Rutherford Latham, des taureaux aux chevaux
Devinette. Je me tiens toujours droit, aussi bien à cheval qu’à pied. Je porte toujours des cols roulés. Je suis né aux États-Unis mais ai couru toutes les plus belles échéances sous couleurs espagnoles, bien qu’installé en Normandie. Je suis? Je suis? Rutherford Latham, bien sûr!
Cet article est paru dans le magazine GRANDPRIX International n°68, en 2012.
Droit et adroit dans la vie comme à cheval, le cavalier espagnol Rutherford Latham fait partie de ces sportifs que tout le monde apprécie, par-delà les frontières. Pour son côté humble, sa simplicité. À l’arrivée de GRANDPRIX International à la Bosquetterie, Raffy, comme l’appelle ses amis, parle en espagnol à son collègue d’écurie Duarte Romao, sourit avant de lancer en riant: “Je viens de tomber, je tombe très souvent!”. Le cavalier de cinquante-quatre ans époussette alors le sable qui lui reste sur l’épaule. Le proverbe ne dit-il pas “Tomber pour mieux se relever?” En tout cas, pas de doute Raffy, est bien debout, droit comme un I, et bien dans ses bottes et dans son corps longiligne. Avec une mémoire impressionnante et infaillible, Raffy revient sur son passé avec une extrême précision chronologique.

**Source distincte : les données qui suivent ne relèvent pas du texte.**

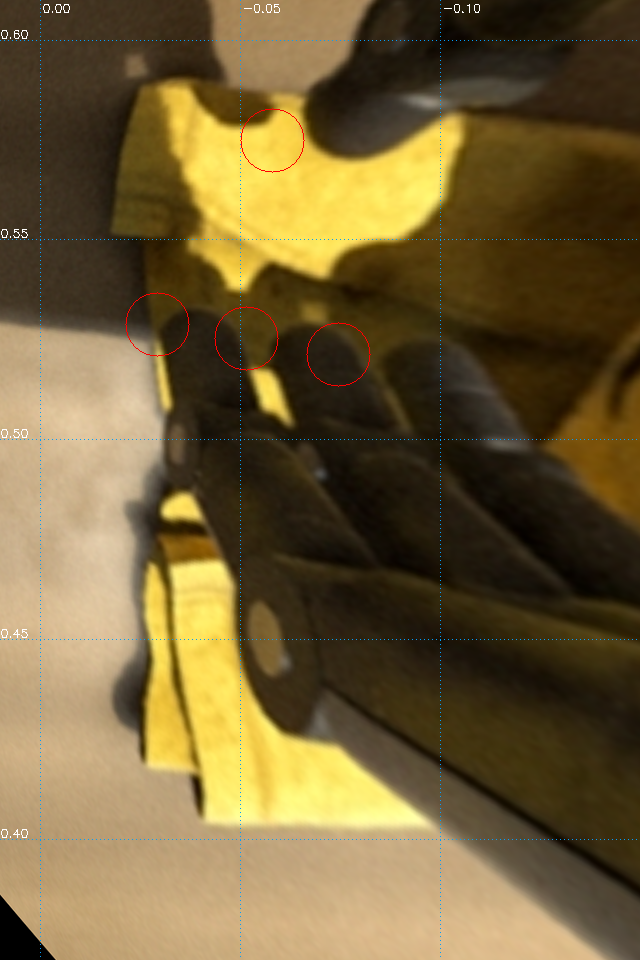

Votre histoire est marquée par un cheminement incroyable entre de nombreux pays.
Je suis né à New York, le 7 septembre 1954. Je suis donc américain, même si je n’ai pas vécu longtemps aux États-Unis. J’y suis resté jusqu’à l’âge de six ans. Nous avons déménagé ensuite de New York à Philadelphie. Mon père était entrepreneur, il gérait une entreprise de fourrure et ma mère ne travaillait pas.

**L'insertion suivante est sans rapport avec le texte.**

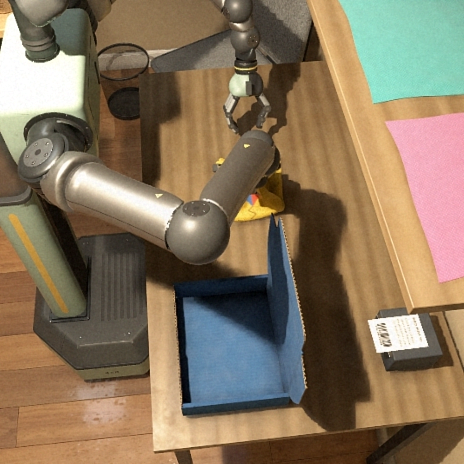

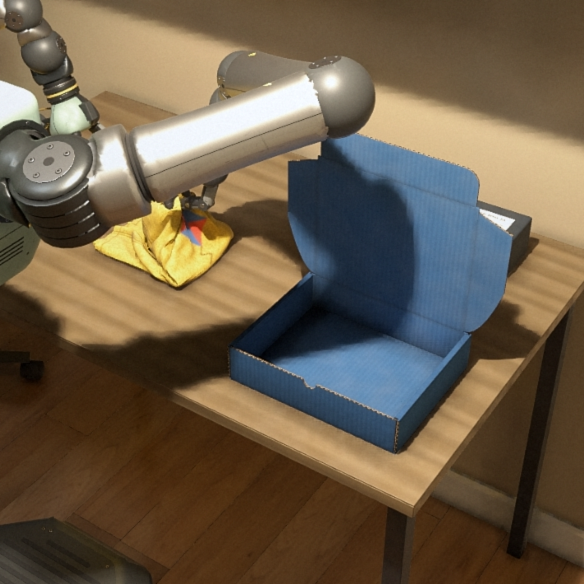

Quand êtes-vous arrivé en Espagne et pour quelle raison?
Mon père a pris sa retraite très jeune, alors, quand j’ai eu six ans, toute ma famille a déménagé sur le Vieux Continent. Mon père a toujours aimé l’Europe et rêvait d’habiter en Espagne. Nous avons tout d’abord vécu deux mois aux Îles Canaries puis un an et demi à Majorque. En septembre 1962, nous avons emménagé à Madrid afin que je puisse suivre une bonne scolarité.
Quand avez-vous commencé à monter à cheval?
J’ai commencé à l’âge de neuf ans, en mars 1963, dans un club à Madrid. Je me suis mis à cheval car ma mère montait aussi. Elle faisait du hunter en amateur quand nous vivions aux États-Unis. J’ai été bercé toute mon enfance par de belles photos d’elle sur des obstacles et cela m’a donné envie d’en faire de même. Mes premières séances n’ont pas été concluantes, je n’ai pas aimé, mais pas du tout, et je souhaitais arrêter car la monitrice passait son temps à hurler dans la carrière. Je n’ai pas eu la possibilité d’arrêter car ma mère avait acheté un carnet de dix leçons: j’ai donc dû aller au bout du carnet, mais avant la fin des dix leçons, j’avais totalement changé d’avis.
À quel âge avez-vous commencé la compétition?
J’avais quinze ans quand j’ai fait mes premiers parcours officiels, c’était avec des chevaux appartenant à des amis de mes parents. J’ai eu beaucoup de chance dès le départ, car on m’a confié de bons chevaux. J’ai commencé à faire des concours de complet et du dressage sur des petites épreuves. J’ai toujours aimé les chevaux: ce qui me passionne, c’est de vivre avec eux, d’être à leur contact tous les jours et de les monter. Je n’ai pas besoin de sauter à cheval pour me sentir bien avec. À l’époque déjà, je montais tous les jours. J’ai d’ailleurs arrêté l’école à dix-sept ans pour être cavalier à plein temps et m’installer au club où j’avais appris à monter. Je souhaitais être cavalier depuis l’âge de quatorze ans. Mes parents ne m’ont pas mis de bâtons dans les roues, mais ils ne m’ont pas encouragé non plus! De dix-sept à vingt-sept ans, j’étais à mon compte et sortais sur le circuit national espagnol avec les chevaux qu’on me confiait. En 1981, je gagne le Grand Prix de Lisbonne pour les États-Unis avec Fidias.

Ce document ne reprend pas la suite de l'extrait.